Une scène qu'on voit malheureusement trop souvent.
La fin des usines à chiots?
par Mélanie Adam
Bien que la récente législation assure un certain contrôle de la qualité des refuges pour animaux, il y a toujours des exceptions à la règle.
«Parmi les petites annonces, je suis capable de repérer les éleveurs de chiens qui sont sérieux ou non», mentionne Linda Arguin, contrôleur animalier dans les Cantons-de-l’Est.

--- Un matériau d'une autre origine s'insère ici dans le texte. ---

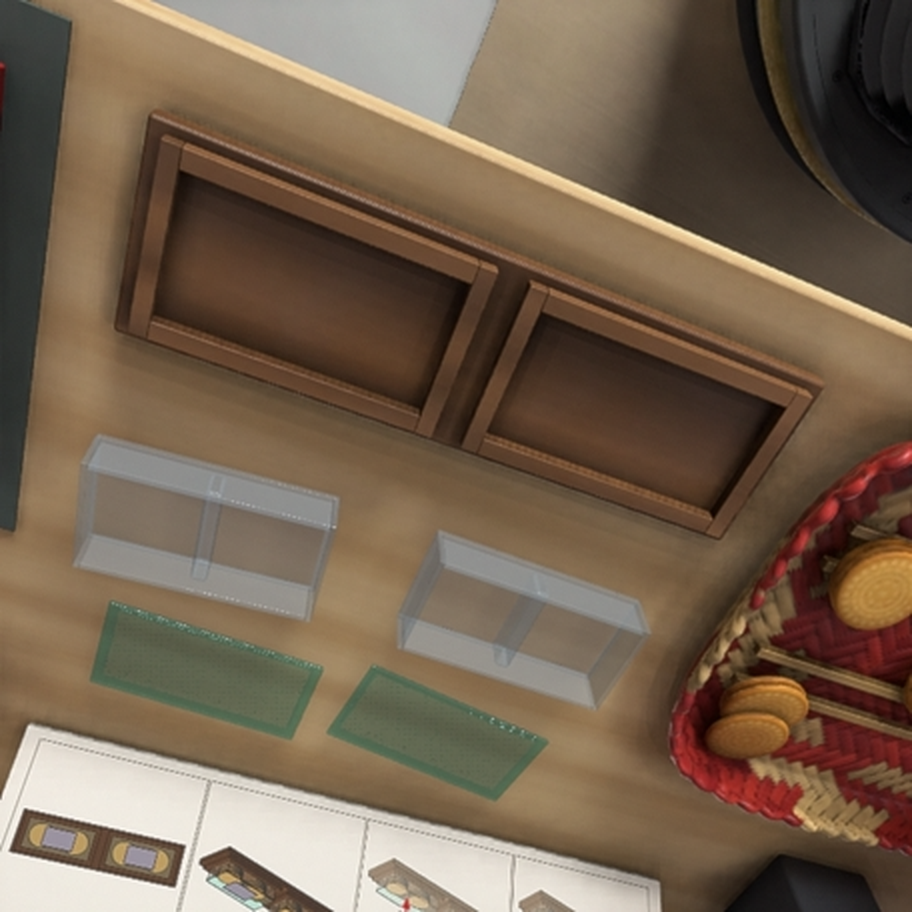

La vision d’horreur de chiens logés dans des espaces restreints, dans des conditions d’hygiène médiocres, sous-alimentés et sans soins vétérinaires, où celles des femelles, accouplées jusqu’à épuisement, produisant des chiots à la chaîne, ne lui est pas étrangère. En effet, depuis dix ans, elle a participé à plusieurs démantèlements d’établissements d’élevage, dont à La Plaine et à Blainville, en 2005.
Alors résidante dans la région, où elle travaillait dans un salon de toilettage, Linda Arguin procédait à une cure de nettoyage des chiens récupérés par la fourrière, avant leur examen chez le vétérinaire. En 1999, avant l'entrée en vigueur de la Loi P-42 sur la protection sanitaire des animaux, la SPCA de Montréal lui avait donné le mandat de s’infiltrer dans une usine à chiens de Sainte-Anne-des-Plaines qui hébergeait plus de 400 animaux.
«C’était une vraie poubelle à chiens. Il y en avait partout, il y en avait avec les yeux crevés, d’autres brûlés. Certains étaient tenus par une laisse si courte qu’ils leur étaient impossibles de s’accroupir. D’autres n’étaient jamais sortis de leur cage et étaient incapables de marcher. Leur situation était exécrable», raconte-t-elle avec un haut-le-cœur.
Un an plus tard, la pratique illégale du Chenil du Tyrol est sortie au grand jour. «J’ai dû me lier d’amitié avec la propriétaire afin de gagner sa confiance et avoir accès aux carnets de santé de ces animaux qui, évidemment, étaient vides. J’ai même dû acheter des chiens pour prouver à quel point leur état était pitoyable. Lorsque la SPCA y est entrée, elle savait exactement où chercher les preuves», explique celle qui en a fait un métier.
Aujourd’hui, elle participe encore activement au démantèlement des refuges illégaux. «Il y en a beaucoup moins depuis l’entrée en vigueur de la Loi P-42, mais il en existe encore. Leurs propriétaires sont très méfiants et plus difficiles à attraper», explique-t-elle, appelant la population à la vigilance. «Il y a de bons éleveurs qui ne sont pas nécessairement enregistrés ou qui possèdent de faux certificats. En cas de doute, il faut se renseigner».